Oct. 15 (Bloomberg) -- Protests against widening income
disparity took place across western Europe and Asia today as the
Occupy Wall Street movement spread around the globe, with about
1,000 converging in London and 5,000 in Frankfurt.
In the U.K. capital, police barred protesters from
entering Paternoster Square, home to the London Stock Exchange.
In Frankfurt, marchers gathered by the European Central Bank
headquarters, firing soap bubbles from toy pistols with plans to
camp out, ZDF German television reported.
In the shadow of London's St. Paul's cathedral, protesters
waved banners with slogans that read 'No bulls, no bears, just
pigs' and 'Bankers are the Real Looters.' Police parked vans in
front of the cathedral to block access to the nearby LSE.
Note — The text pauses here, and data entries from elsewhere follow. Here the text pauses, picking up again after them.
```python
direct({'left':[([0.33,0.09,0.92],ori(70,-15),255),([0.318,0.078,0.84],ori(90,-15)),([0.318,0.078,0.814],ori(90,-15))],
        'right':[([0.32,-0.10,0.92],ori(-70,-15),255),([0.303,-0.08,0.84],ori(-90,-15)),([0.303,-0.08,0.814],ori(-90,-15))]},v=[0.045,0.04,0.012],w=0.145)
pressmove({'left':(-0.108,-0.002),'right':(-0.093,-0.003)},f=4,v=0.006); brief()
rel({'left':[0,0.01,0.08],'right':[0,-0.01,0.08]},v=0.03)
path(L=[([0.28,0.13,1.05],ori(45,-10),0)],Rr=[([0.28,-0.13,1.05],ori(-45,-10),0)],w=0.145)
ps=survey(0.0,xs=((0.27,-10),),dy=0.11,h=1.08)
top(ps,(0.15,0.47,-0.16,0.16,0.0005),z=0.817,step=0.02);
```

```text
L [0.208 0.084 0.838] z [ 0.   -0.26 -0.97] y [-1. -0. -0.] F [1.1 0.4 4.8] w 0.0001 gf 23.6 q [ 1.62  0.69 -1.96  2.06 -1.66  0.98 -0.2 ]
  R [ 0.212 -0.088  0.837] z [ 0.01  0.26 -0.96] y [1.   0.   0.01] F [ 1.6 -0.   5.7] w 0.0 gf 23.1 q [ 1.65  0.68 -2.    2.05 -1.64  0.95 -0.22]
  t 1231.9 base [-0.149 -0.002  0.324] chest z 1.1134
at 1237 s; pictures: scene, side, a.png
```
'The financial system benefits a handful of banks at the
expense of everyday people, the taxpayers,' said Spyro Van
Leemnen, a 27-year old public relations agent and a core member
of the demonstrators. 'Same people who are responsible for the
recession are getting away with massive bonuses. This is
fundamentally unfair and undemocratic.'
The Occupy Wall Street rallies started last month in New
York's financial district, where people have been staying in
Lower Manhattan's Zuccotti Park to protest inequality and
advocate higher taxes for the wealthy. The Occupy London Stock
Exchange protest drew 3,000, according to Van Leemnen. Police
didn't provide a number.
Monopoly and Coffee
Protests sprung up in 50 German cities including Berlin,
where 6,000 took to the streets, and numbering 1,500 in Cologne,
ZDF said.
In Zurich, about 200 protesters coalesced on Paradeplatz,
playing monopoly and sipping free coffee from a stand. The
protests were peaceful.
In South Africa, about 80 people gathered at the
Johannesburg Securities Exchange, Talk Radio 702 reported.
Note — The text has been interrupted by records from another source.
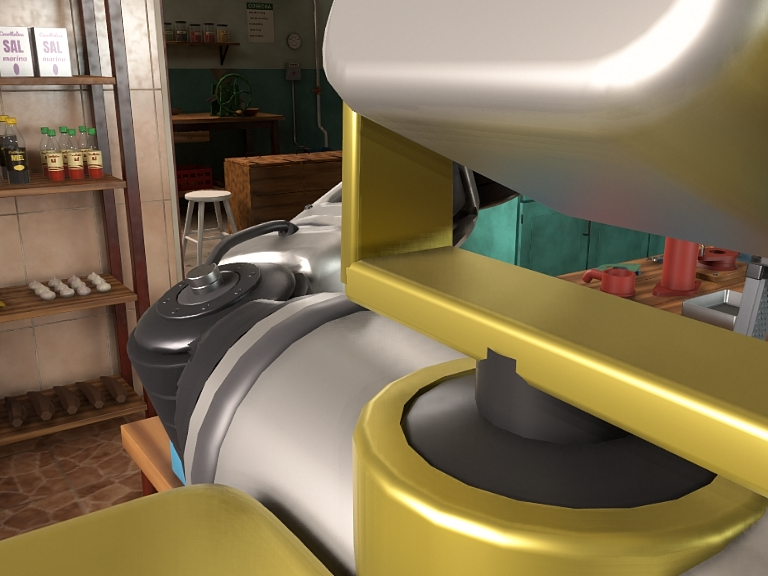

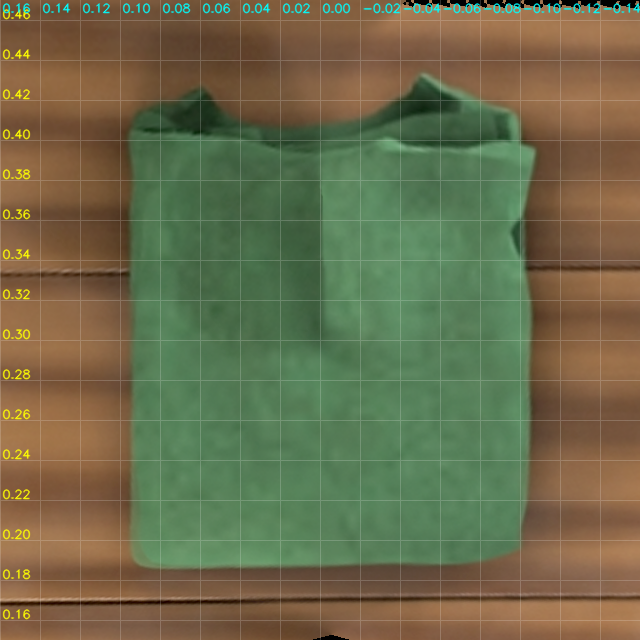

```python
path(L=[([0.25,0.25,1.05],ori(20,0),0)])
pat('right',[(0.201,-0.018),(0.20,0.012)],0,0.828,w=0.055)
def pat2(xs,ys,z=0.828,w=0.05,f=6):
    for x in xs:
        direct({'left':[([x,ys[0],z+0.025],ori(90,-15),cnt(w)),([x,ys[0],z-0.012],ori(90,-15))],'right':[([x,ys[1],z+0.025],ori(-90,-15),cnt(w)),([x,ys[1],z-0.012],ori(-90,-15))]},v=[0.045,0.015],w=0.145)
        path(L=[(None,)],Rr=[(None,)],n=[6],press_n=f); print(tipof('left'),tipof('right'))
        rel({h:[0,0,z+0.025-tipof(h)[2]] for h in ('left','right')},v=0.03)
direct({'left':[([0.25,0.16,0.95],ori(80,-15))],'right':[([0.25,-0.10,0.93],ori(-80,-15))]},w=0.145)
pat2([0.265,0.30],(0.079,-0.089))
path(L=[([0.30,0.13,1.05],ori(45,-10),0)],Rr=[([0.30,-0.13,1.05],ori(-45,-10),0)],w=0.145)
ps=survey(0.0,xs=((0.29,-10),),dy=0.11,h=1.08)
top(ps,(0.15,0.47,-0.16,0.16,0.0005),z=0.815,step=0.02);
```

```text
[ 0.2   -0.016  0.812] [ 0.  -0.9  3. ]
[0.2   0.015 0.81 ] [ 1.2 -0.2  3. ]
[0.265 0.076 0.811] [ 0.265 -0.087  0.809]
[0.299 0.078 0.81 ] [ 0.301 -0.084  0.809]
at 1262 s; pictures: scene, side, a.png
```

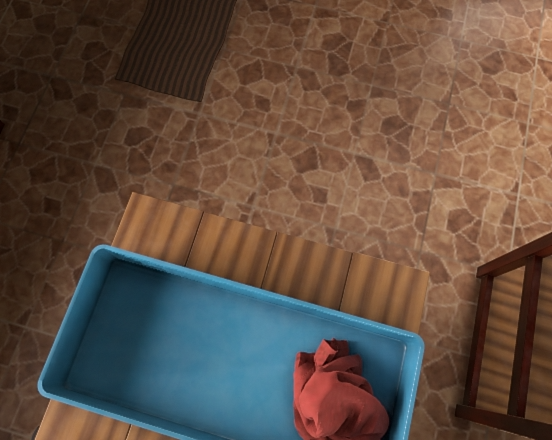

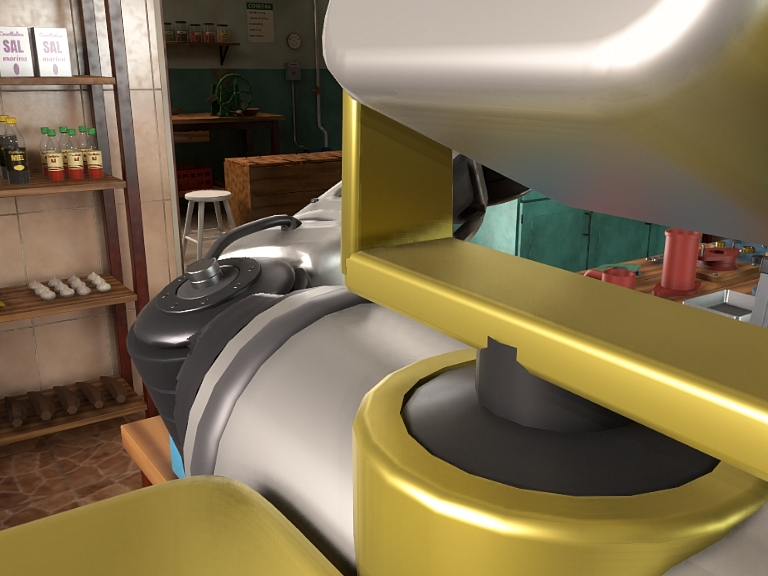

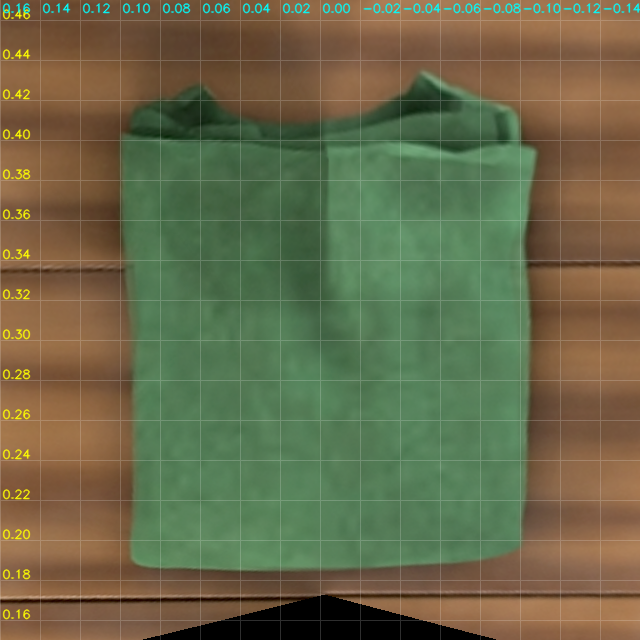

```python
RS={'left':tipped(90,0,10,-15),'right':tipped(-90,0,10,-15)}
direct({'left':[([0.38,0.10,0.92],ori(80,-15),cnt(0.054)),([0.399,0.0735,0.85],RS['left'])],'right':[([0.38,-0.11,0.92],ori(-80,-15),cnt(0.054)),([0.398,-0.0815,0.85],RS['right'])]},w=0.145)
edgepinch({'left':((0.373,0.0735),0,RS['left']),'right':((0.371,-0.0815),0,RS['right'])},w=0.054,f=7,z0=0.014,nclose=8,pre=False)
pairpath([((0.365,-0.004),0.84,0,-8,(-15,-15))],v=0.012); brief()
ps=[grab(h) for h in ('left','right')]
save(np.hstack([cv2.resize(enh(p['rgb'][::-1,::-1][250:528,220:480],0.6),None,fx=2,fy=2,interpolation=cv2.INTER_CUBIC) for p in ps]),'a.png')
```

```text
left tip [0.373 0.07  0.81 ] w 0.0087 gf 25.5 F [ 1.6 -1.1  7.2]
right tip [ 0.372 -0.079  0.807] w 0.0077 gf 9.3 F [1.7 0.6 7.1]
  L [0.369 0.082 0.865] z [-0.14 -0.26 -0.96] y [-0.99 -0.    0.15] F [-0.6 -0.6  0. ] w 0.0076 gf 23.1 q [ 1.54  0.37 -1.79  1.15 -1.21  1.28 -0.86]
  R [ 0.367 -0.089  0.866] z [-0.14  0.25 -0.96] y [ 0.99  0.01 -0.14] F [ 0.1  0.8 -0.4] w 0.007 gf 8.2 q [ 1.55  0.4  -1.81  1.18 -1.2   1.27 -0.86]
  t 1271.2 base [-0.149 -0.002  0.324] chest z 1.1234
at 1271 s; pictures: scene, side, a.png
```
Protests continued in the face of objection from police that the
gathering is illegal. More than 100 people gathered in Cape
Town's Company Gardens, close to Parliament, to debate the
economic and social challenges faced by South Africa, the radio
station reported.
In Taiwan, organizers drew several hundred demonstrators,
who mostly sat quietly outside the Taipei World Financial
Center, known as Taipei 101.
Communist Anthem
Levin Jiang, 22, an English major at Taipei's Fu Jen
Catholic University, joined others marching and singing the
communist anthem L'Internationale in front of the Hermes watch
shop in the mall of what was until last year the world's tallest
building.
'I'm angry about the unjust capitalist society,' he said.
'I'm anti-capitalism.'
In Seoul, 600 converged on the city hall after changing the
location of protest as police banned the rally today, Yonhap
News reported. They urged clamping down on speculative capital,
and demanded lower college tuition.
In Hong Kong, about 200 people gathered at the Exchange
Square Podium in the city's central shopping and business
district, according to Napo Wong, an organizer.
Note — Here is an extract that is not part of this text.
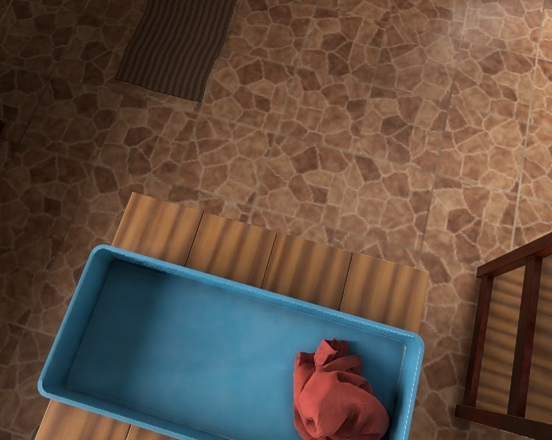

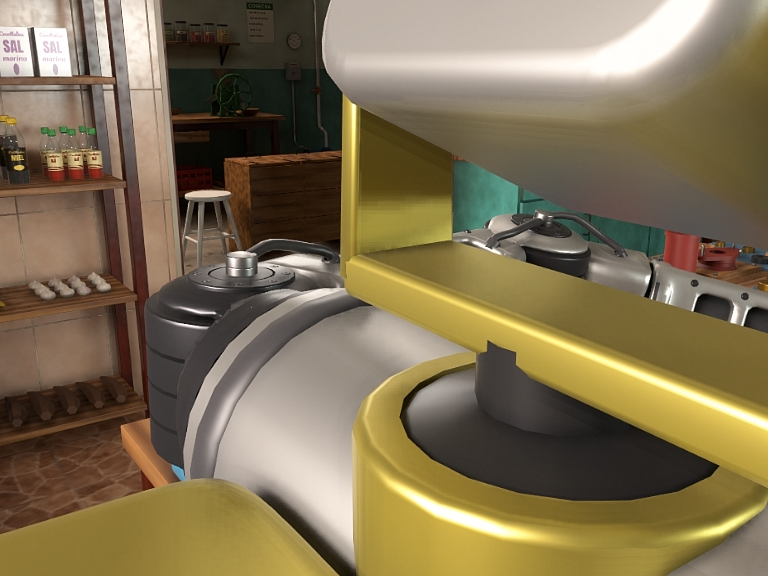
'Hong Kong is heaven for capitalists,' said Lee Chun
Wing, 29, a community college social sciences lecturer in Hong
Kong. 'Wealth is created by workers and so should be shared
with the workers as well. Capitalism is not a just system.'
In Tokyo, where morning rain may have deterred some from
joining three planned protests, more than 120 people demanding
an end to nuclear power generation marched from Hibiya Park to
the offices of Tokyo Electric Power Co., owner of a crippled
plant that's spewed radiation, causing the evacuation of
thousands after Japan's March 11 earthquake.
'Need Not Greed'
In Australia, about 800 people gathered in Sydney's central
business district, carrying cardboard banners and chanting
'Human need, not corporate greed.' Protesters will camp
indefinitely 'to organize, discuss and build a movement for a
different world, not run by the super-rich 1%,' according
to a statement on the Occupy Sydney website.
In Manhattan's Zuccotti Park, a confrontation between
demonstrators and New York police was avoided yesterday after
Brookfield Office Properties Inc., which owns the public space,
postponed a scheduled cleaning.
700 Arrests in NY
More than 700 demonstrators in New York have been arrested
since the protests began, mostly on disorderly conduct charges.
Police reported 14 arrests yesterday for infractions such as
sitting in the street and overturning trash bins.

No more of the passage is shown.